The bill still faces opposition from Senate Democrats. 

Democratic state Sen. Maggie Nurrenbern of Kansas City told The Independent that she is “committed to standing up to ensure that we do not pass this.”

Nurrenbern pointed to the cost of implementing work requirements, saying the funds could instead be used to provide healthcare to Missourians.

The budget passed by the Senate last week would allocate $53.9 million of general revenue out of a total $356.5 million in state and federal funding to implement the One Big Beautiful Bill Act in fiscal year 2027, according to documents from Senate Appropriations staff.

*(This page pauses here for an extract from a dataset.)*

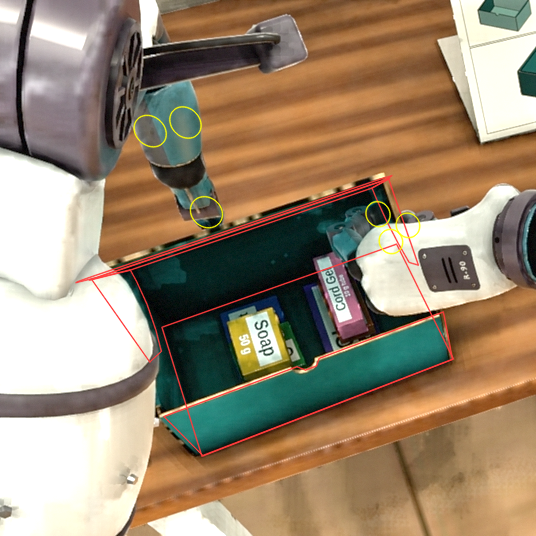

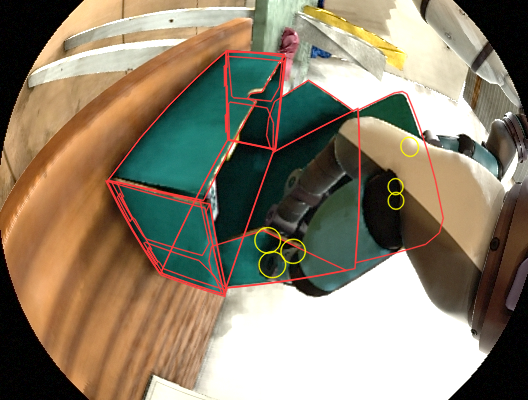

“It sets a really horrible precedent that we are spending hundreds of millions of Missouri taxpayers’ dollars on more bureaucracy,” Nurrenbern said, “instead of providing direct care for vulnerable people and fundamental services like access to life-saving care.”

Chappell said he hopes there’s a way forward for his proposal.

“It’s late in the session,” he said. “I suspect we’ll be dealing with this next year as well, but we’ll see.”